Нет тяжелее греха, чем жить, не принося пользы, а я совершаю его ежедневно. С тех пор как мне стала известна история чокнутого буржуа и девушки, покончивших с собой, я потерял последнюю надежду. Некая благодать хранила меня первые месяцы от того, чтобы услышать эту историю из уст моих учеников. Коллеги намекали достаточно невнятно о «наркотиках» и «самоубийстве»; но я не слишком вслушивался; я думал, что это обычное морализирование на тему о «позоре нашей эпохи» и «гошистах». И вот в один прекрасный день, не помню уж, в связи о чем, мои ученики по собственному почину выложили мне эту историю.
Самое печальное здесь даже не то, что произошло; но то, как мне об этом рассказывали. В тот день я принес в класс магнитофон — я иногда пользуюсь им, чтобы мои ученики-пролетарии могли услышать свои ошибки и исправить их. И невольно, совсем невольно я записал эту историю. Записал, а не просто запомнил: записал, записал слово в слово, записал впечатанную в их собственные слова обреченность этих девушек, которые не кончают с собой. И их жестокость, хитрую жестокость их существования, ставшую их собственной жестокостью.
Тут уж я бессилен, ничего не могу поделать — ничего. Это безмерно выше моих сил, моих жалких сил, моих двух часов «философии» в неделю.
Нет от меня никакого толку, со всем моим красноречием и тонкими софизмами. Не явись я в этот техникум, чтобы болтать обо всем этом, я, может, и остался бы в неведении; мне, может, выпала бы надолго такая удача. Но теперь — конец.
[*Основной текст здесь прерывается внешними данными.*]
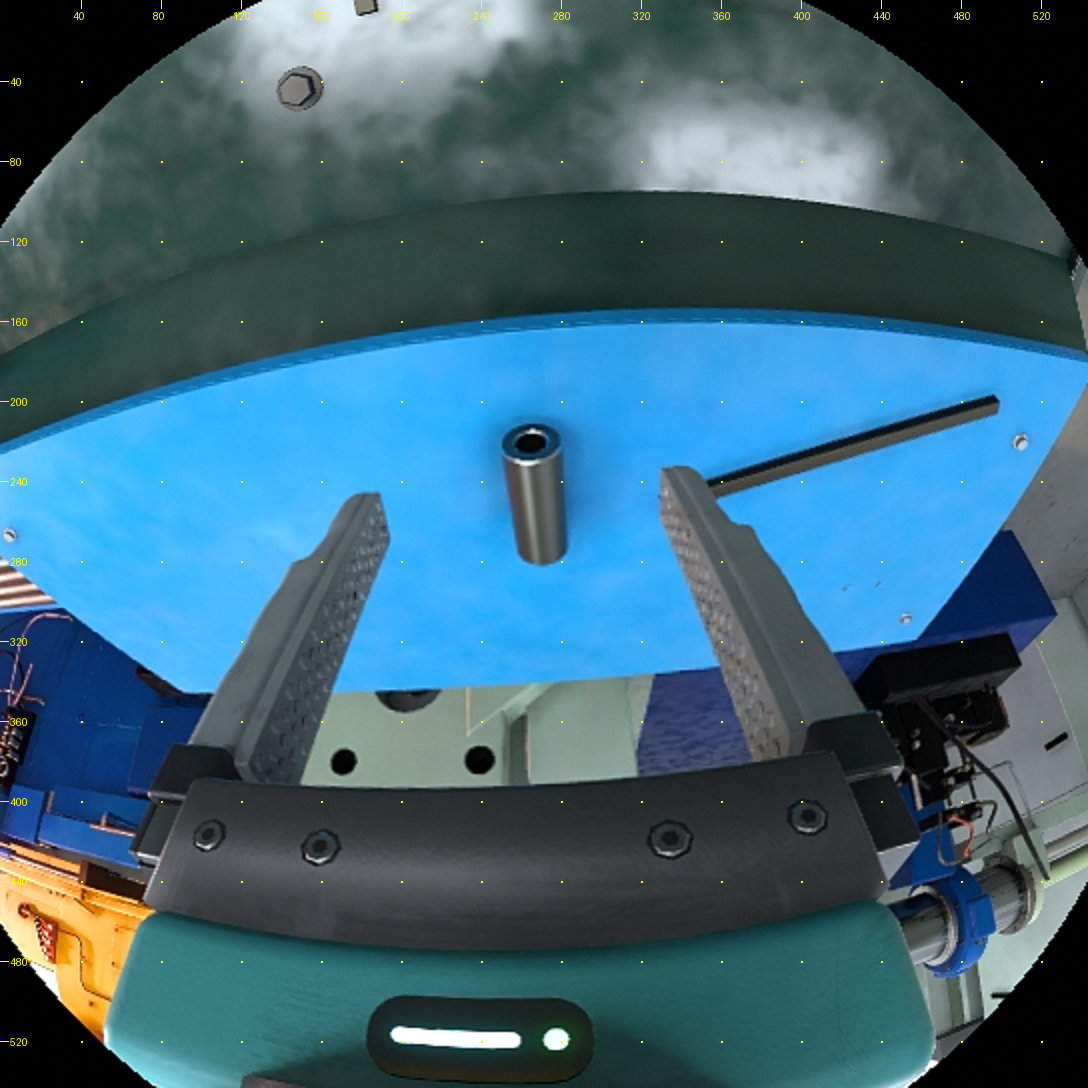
Нет от меня никакого толку. Я ничего не произвожу, ничего не создаю, не врачую; нет, я никого не излечу. Даже булавки — и той я не умею сделать. А вокруг меня вещи; великолепные вещи, созданные другими; машины, которые мчатся мимо, уродливые бетонные башни, которые высятся вокруг техникума. Все это производят другие, пока я, сидя на сделанном другими стуле, перед столом, сколоченным другими, сотрясаю воздух своими словесами.
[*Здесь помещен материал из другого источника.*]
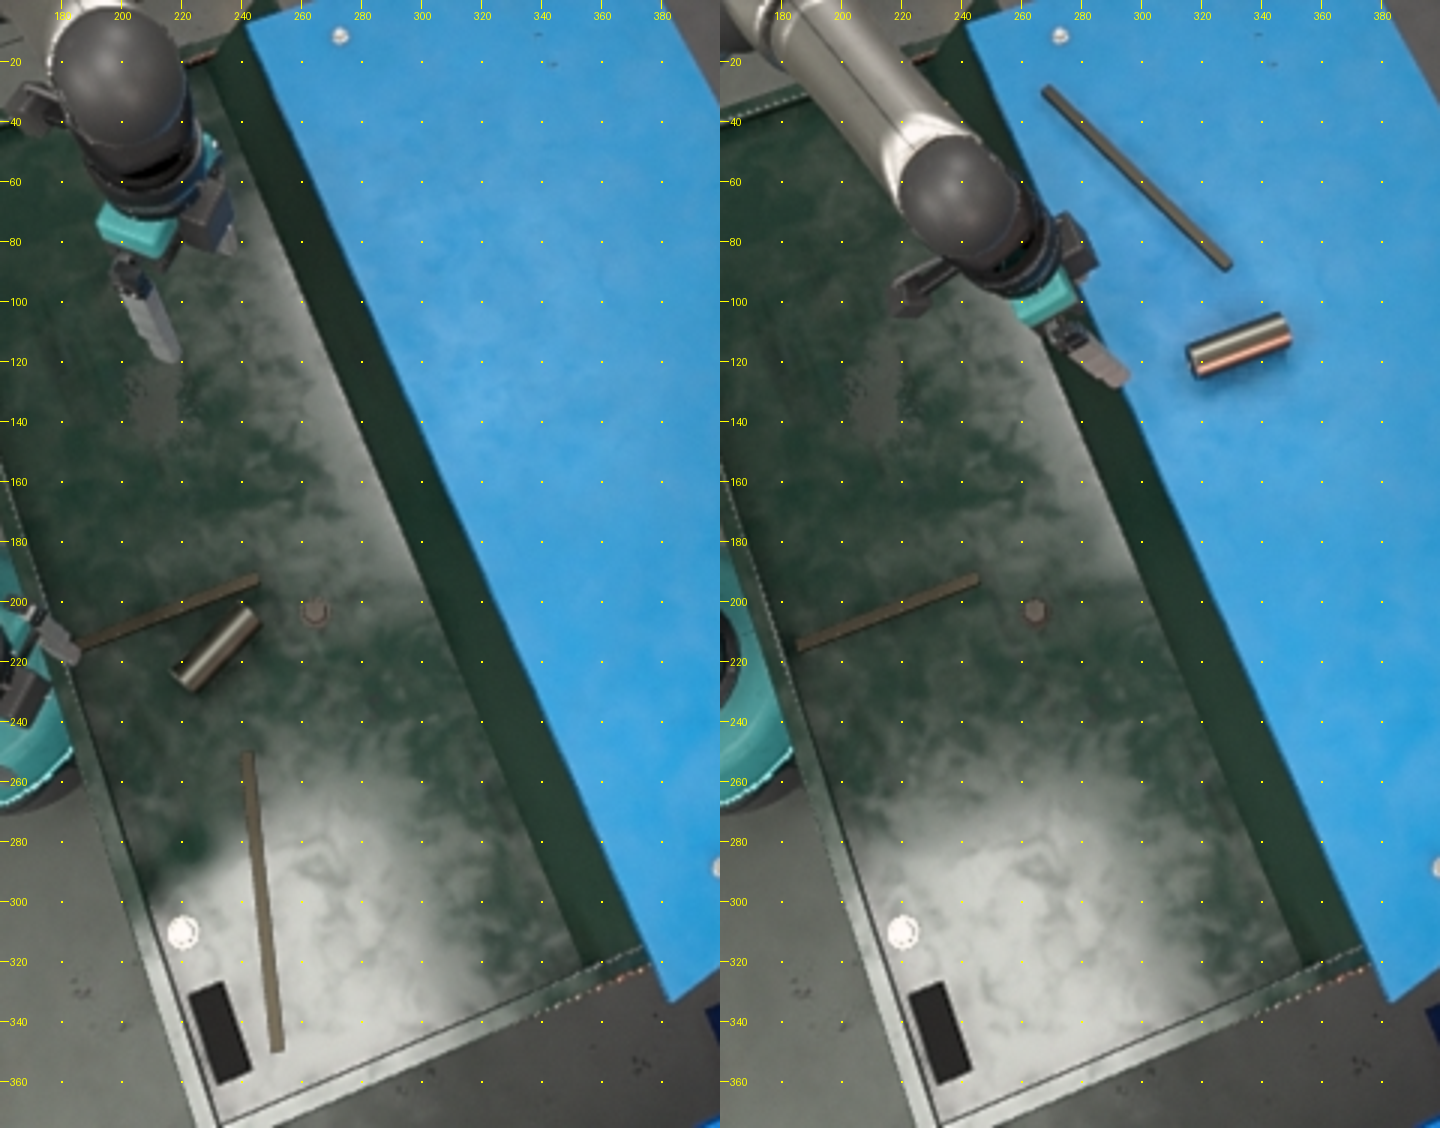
И меня слушают. Правила требуют, чтобы меня слушали. Меня слушают два или три десятка парней и девушек, которые станут вскоре создавать собственными руками новые вещи, а я буду покупать эти вещи на деньги, заработанные сейчас, в эту минуту, когда я просиживаю стул, который тоже вещь. Так по какому такому закону обязаны они меня слушать?
Если бы я мог еще приобщить их к своему искусству, к своей узурпированной власти. В этом был бы хоть какой-то толк. Предав гласности эту мошенническую операцию, я, быть может, искупил бы свой грех.
Но, похоже, они раскусили меня со всеми моими угрызениями совести и потребностью, возможно извращенной, заразить их, чтобы самому почувствовать облегчение. Они меня слушают, но не отвечают. Они не принимают участия в комедии, которую я разыгрываю. Я одинок; они обрекают меня на одиночество перед ними, перед самим собой, я остаюсь наедине со всеми моими словами — моими грязными сообщниками.
И все же эти слова, овладей они секретом их расстановки, сумей я найти средство передать им… Должно же существовать такое средство, пусть даже контрабандное; я обязан его найти. Тогда они наконец заговорят, мои маленькие немые: выскажутся, им ведь есть что сказать, это как раз то, чему я не могу их обучить, потому что сам должен этому у них обучиться. Настало время обучаться нам, буржуа!